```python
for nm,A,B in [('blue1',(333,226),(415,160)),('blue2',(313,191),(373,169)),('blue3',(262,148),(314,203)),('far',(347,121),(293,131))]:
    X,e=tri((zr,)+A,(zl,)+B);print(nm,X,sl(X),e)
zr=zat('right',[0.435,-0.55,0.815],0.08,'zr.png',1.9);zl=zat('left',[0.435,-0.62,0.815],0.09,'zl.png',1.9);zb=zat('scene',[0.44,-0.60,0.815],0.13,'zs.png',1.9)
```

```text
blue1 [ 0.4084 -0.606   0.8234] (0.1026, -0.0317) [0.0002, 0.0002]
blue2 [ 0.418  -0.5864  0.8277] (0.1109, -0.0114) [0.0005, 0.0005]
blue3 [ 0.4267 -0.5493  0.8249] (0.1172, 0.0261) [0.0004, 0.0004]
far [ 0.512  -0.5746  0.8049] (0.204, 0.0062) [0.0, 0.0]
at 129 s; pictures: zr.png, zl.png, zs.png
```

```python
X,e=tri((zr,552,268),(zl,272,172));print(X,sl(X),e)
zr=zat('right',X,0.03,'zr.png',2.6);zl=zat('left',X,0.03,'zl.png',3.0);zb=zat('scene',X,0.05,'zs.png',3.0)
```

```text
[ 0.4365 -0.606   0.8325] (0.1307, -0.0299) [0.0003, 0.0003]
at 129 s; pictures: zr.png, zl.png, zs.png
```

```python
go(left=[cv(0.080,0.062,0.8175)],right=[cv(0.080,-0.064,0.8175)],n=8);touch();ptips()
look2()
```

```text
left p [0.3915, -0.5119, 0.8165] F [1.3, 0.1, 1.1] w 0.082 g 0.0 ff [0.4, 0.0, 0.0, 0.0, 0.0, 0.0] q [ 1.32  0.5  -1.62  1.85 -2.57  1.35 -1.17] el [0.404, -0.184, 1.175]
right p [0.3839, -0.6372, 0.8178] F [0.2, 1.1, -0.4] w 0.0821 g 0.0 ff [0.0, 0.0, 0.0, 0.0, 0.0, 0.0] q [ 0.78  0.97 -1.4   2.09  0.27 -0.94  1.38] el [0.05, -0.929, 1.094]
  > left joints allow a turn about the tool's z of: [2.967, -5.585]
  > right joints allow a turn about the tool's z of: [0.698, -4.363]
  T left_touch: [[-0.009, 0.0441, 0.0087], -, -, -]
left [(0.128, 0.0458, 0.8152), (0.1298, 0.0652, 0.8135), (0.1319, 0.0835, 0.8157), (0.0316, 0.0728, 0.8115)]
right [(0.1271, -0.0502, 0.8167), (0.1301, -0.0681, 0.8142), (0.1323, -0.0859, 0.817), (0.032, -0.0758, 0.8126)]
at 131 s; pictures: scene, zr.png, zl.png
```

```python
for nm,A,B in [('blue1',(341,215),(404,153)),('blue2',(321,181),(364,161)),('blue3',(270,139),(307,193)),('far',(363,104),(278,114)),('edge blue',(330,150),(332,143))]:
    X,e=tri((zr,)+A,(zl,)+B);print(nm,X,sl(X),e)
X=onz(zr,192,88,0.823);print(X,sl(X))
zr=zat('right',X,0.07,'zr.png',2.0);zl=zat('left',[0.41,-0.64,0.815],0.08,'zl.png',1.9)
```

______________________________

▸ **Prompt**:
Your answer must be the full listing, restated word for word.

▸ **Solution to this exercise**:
```python
for nm,A,B in [('blue1',(333,226),(415,160)),('blue2',(313,191),(373,169)),('blue3',(262,148),(314,203)),('far',(347,121),(293,131))]:
    X,e=tri((zr,)+A,(zl,)+B);print(nm,X,sl(X),e)
zr=zat('right',[0.435,-0.55,0.815],0.08,'zr.png',1.9);zl=zat('left',[0.435,-0.62,0.815],0.09,'zl.png',1.9);zb=zat('scene',[0.44,-0.60,0.815],0.13,'zs.png',1.9)
```

```text
blue1 [ 0.4084 -0.606   0.8234] (0.1026, -0.0317) [0.0002, 0.0002]
blue2 [ 0.418  -0.5864  0.8277] (0.1109, -0.0114) [0.0005, 0.0005]
blue3 [ 0.4267 -0.5493  0.8249] (0.1172, 0.0261) [0.0004, 0.0004]
far [ 0.512  -0.5746  0.8049] (0.204, 0.0062) [0.0, 0.0]
at 129 s; pictures: zr.png, zl.png, zs.png
```

```python
X,e=tri((zr,552,268),(zl,272,172));print(X,sl(X),e)
zr=zat('right',X,0.03,'zr.png',2.6);zl=zat('left',X,0.03,'zl.png',3.0);zb=zat('scene',X,0.05,'zs.png',3.0)
```

```text
[ 0.4365 -0.606   0.8325] (0.1307, -0.0299) [0.0003, 0.0003]
at 129 s; pictures: zr.png, zl.png, zs.png
```

```python
go(left=[cv(0.080,0.062,0.8175)],right=[cv(0.080,-0.064,0.8175)],n=8);touch();ptips()
look2()
```

```text
left p [0.3915, -0.5119, 0.8165] F [1.3, 0.1, 1.1] w 0.082 g 0.0 ff [0.4, 0.0, 0.0, 0.0, 0.0, 0.0] q [ 1.32  0.5  -1.62  1.85 -2.57  1.35 -1.17] el [0.404, -0.184, 1.175]
right p [0.3839, -0.6372, 0.8178] F [0.2, 1.1, -0.4] w 0.0821 g 0.0 ff [0.0, 0.0, 0.0, 0.0, 0.0, 0.0] q [ 0.78  0.97 -1.4   2.09  0.27 -0.94  1.38] el [0.05, -0.929, 1.094]
  > left joints allow a turn about the tool's z of: [2.967, -5.585]
  > right joints allow a turn about the tool's z of: [0.698, -4.363]
  T left_touch: [[-0.009, 0.0441, 0.0087], -, -, -]
left [(0.128, 0.0458, 0.8152), (0.1298, 0.0652, 0.8135), (0.1319, 0.0835, 0.8157), (0.0316, 0.0728, 0.8115)]
right [(0.1271, -0.0502, 0.8167), (0.1301, -0.0681, 0.8142), (0.1323, -0.0859, 0.817), (0.032, -0.0758, 0.8126)]
at 131 s; pictures: scene, zr.png, zl.png
```

```python
for nm,A,B in [('blue1',(341,215),(404,153)),('blue2',(321,181),(364,161)),('blue3',(270,139),(307,193)),('far',(363,104),(278,114)),('edge blue',(330,150),(332,143))]:
    X,e=tri((zr,)+A,(zl,)+B);print(nm,X,sl(X),e)
X=onz(zr,192,88,0.823);print(X,sl(X))
zr=zat('right',X,0.07,'zr.png',2.0);zl=zat('left',[0.41,-0.64,0.815],0.08,'zl.png',1.9)
```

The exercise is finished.